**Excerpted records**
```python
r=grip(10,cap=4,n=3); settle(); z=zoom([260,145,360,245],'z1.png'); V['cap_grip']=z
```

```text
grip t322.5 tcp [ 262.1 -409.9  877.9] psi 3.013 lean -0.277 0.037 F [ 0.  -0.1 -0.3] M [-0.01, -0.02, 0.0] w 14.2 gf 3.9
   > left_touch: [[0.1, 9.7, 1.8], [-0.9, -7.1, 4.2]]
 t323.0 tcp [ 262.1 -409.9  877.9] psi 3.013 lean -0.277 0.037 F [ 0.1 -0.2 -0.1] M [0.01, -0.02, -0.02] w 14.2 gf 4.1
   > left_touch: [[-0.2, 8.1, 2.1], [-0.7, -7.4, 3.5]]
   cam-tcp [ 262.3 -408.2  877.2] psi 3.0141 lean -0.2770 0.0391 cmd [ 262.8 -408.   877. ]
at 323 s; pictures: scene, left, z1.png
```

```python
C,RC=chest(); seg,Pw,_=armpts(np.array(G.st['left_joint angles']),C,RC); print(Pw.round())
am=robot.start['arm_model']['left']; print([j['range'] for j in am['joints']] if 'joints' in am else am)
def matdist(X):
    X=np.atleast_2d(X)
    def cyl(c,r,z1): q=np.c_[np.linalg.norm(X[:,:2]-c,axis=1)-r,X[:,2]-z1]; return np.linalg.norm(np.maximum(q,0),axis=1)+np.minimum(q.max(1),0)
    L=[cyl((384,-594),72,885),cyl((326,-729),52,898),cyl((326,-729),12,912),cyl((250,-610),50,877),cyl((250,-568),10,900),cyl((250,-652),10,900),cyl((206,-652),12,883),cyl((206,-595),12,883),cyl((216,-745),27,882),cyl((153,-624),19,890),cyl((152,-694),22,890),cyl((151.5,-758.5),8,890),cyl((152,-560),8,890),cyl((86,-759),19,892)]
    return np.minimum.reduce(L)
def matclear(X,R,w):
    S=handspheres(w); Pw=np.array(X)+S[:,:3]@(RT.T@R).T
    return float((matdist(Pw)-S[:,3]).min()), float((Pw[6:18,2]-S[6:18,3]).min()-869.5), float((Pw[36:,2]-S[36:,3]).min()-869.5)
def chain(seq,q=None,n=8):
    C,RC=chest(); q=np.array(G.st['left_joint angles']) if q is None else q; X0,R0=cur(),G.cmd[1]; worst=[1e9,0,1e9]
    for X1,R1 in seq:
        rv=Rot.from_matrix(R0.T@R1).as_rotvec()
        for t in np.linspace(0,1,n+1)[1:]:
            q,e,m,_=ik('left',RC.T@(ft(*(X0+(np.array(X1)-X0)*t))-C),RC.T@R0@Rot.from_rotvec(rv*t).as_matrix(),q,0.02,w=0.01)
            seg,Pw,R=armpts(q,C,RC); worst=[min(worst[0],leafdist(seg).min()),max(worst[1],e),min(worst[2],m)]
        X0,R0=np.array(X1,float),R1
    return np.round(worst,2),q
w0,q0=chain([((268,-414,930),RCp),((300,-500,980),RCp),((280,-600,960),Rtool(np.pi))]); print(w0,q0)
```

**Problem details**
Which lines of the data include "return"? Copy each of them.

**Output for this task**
    def cyl(c,r,z1): q=np.c_[np.linalg.norm(X[:,:2]-c,axis=1)-r,X[:,2]-z1]; return np.linalg.norm(np.maximum(q,0),axis=1)+np.minimum(q.max(1),0)
    return np.minimum.reduce(L)
    return float((matdist(Pw)-S[:,3]).min()), float((Pw[6:18,2]-S[6:18,3]).min()-869.5), float((Pw[36:,2]-S[36:,3]).min()-869.5)
    return np.round(worst,2),q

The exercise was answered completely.